Top Ten Reasons You Should See The Big Short

Posted by on March 1, 2016

10. See one of the most intelligible and intelligent movies about finance since It’s a Wonderful Life. See who you like better – Jimmy Stewart or Steve Carell (my money’s on Stewart, by the way).

9. See Brad Pitt in a supporting role! I’m not a serious student of film, but when I have seen Brad Pitt in a movie, he’s always been the star, or at least had a very major role. He doesn’t disappear in this one (in fact, I think he carries his scenes), but he’s not the leading man.

8. See Steve Carell in a serious role! Steve Carell is a very funny man.

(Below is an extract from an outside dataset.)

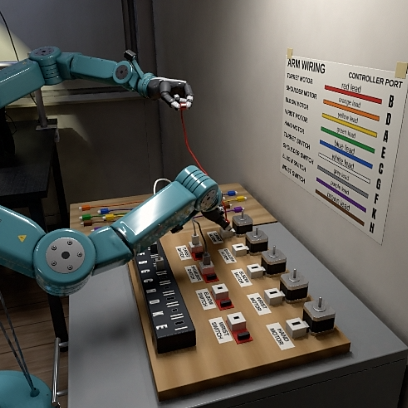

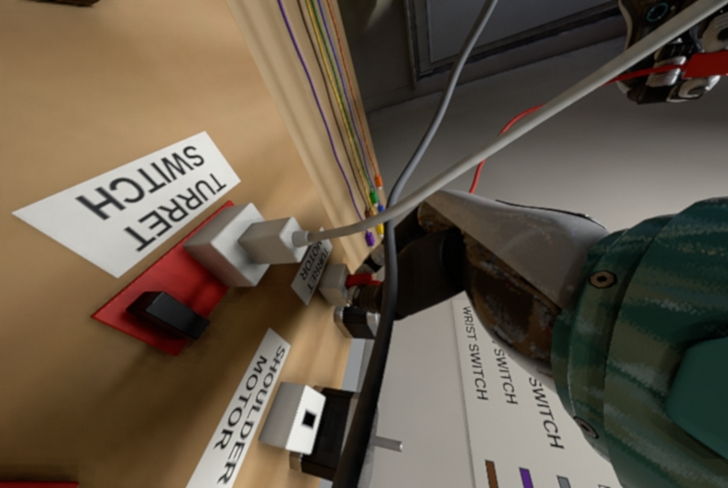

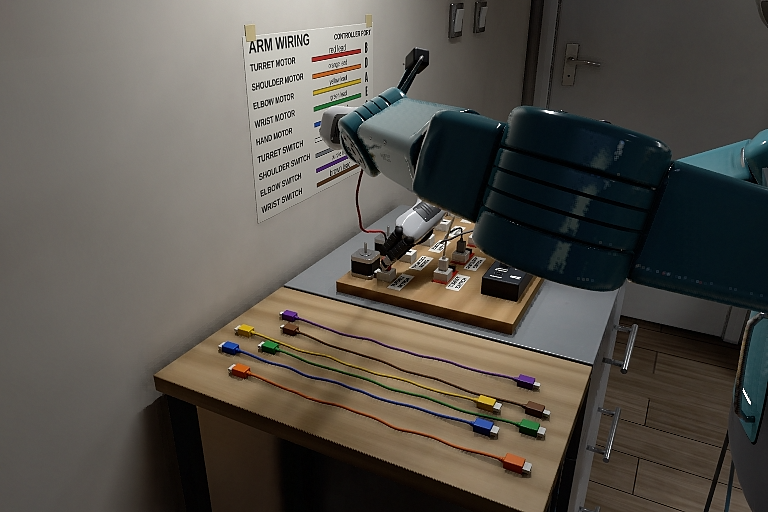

Here he demonstrates that he’s a well-rounded actor. He’s one of the perspicacious few who benefits most from the big short.

7. Watch a movie based on a great book by Michael Lewis, an outstanding storyteller who shows you what happened, how it happened, and gives you some hints about why it happened. The screenplay just won an Oscar! After reading the book or seeing the movie, you’ll have learned a lot about what caused the Great Recession. And, you’ll have had fun doing it.

6. See a key participant learn about the craziness in the Florida housing market in a conversation with an exotic dancer. It turns out that the dancer is a major real estate investor. Reminiscent of Bernard Baruch’s stories of ordinary people giving him (a market maven of the Roaring Twenties) stock tips.

5. Get a very visual perspective on the fall of Lehman Brothers. Yes, it was a big investment bank. Yes, it went bankrupt. But many people who worked there had nothing to do with The Big Short. They lost their jobs anyway. I’ll bet you never thought you’d sympathize with anyone who worked on Wall Street after the Great Recession.

4. Take advantage of the once-in-a-lifetime opportunity to see a first-rate economist (Richard Thaler – a behaviorist from the University of Chicago) play a role in a major motion picture, opposite Selena Gomez, no less. Guess which one really knows what they are talking about, and which one is there for star power.

3. Watch world famous chef and food writer Anthony Bourdain (Brasserie Les Halles, Kitchen Confidential) make an unforgettable link between day-old fish and collateralized debt obligations (CDOs). You’ll never think about fish stew the same way again. And, you never thought you’d understand anything about CDOs.

2. See Margot Robbie explain mortgage bonds, sub-prime mortgages, and why the movie is called The Big Short, all while taking a bubble bath and drinking champagne. You’ll learn what a short is in an unforgettable way. [None of the classes I attended in graduate school were anything like this!]

1. See that just trying to earn extraordinary financial returns is extraordinarily stressful. Christian Bale’s character tells his investors they can’t have their money back (yet). They sue him. Brad Pitt’s character has to close out his short position on a terrible internet connection in a UK pub (let’s say that the other patrons are not impressed). Every character is constantly worried that their trading partners will take advantage of them. They’re right, but in this movie, fortunately for them, and unfortunately for the US economy, the good guys have clueless trading partners. Taxpayers (that would be you and me) ended up bailing out many of the clueless traders.


  • Quentin Regestein

    “Clueless” traders like Long Term Capital Management probably build government bailouts into their plans. They’re clueless like a fox.

  • Frederick Miller

    You make a good point. Certainly some firms did that. I’m not sure that individual traders did, however.

    Interesting question for researchers to explore!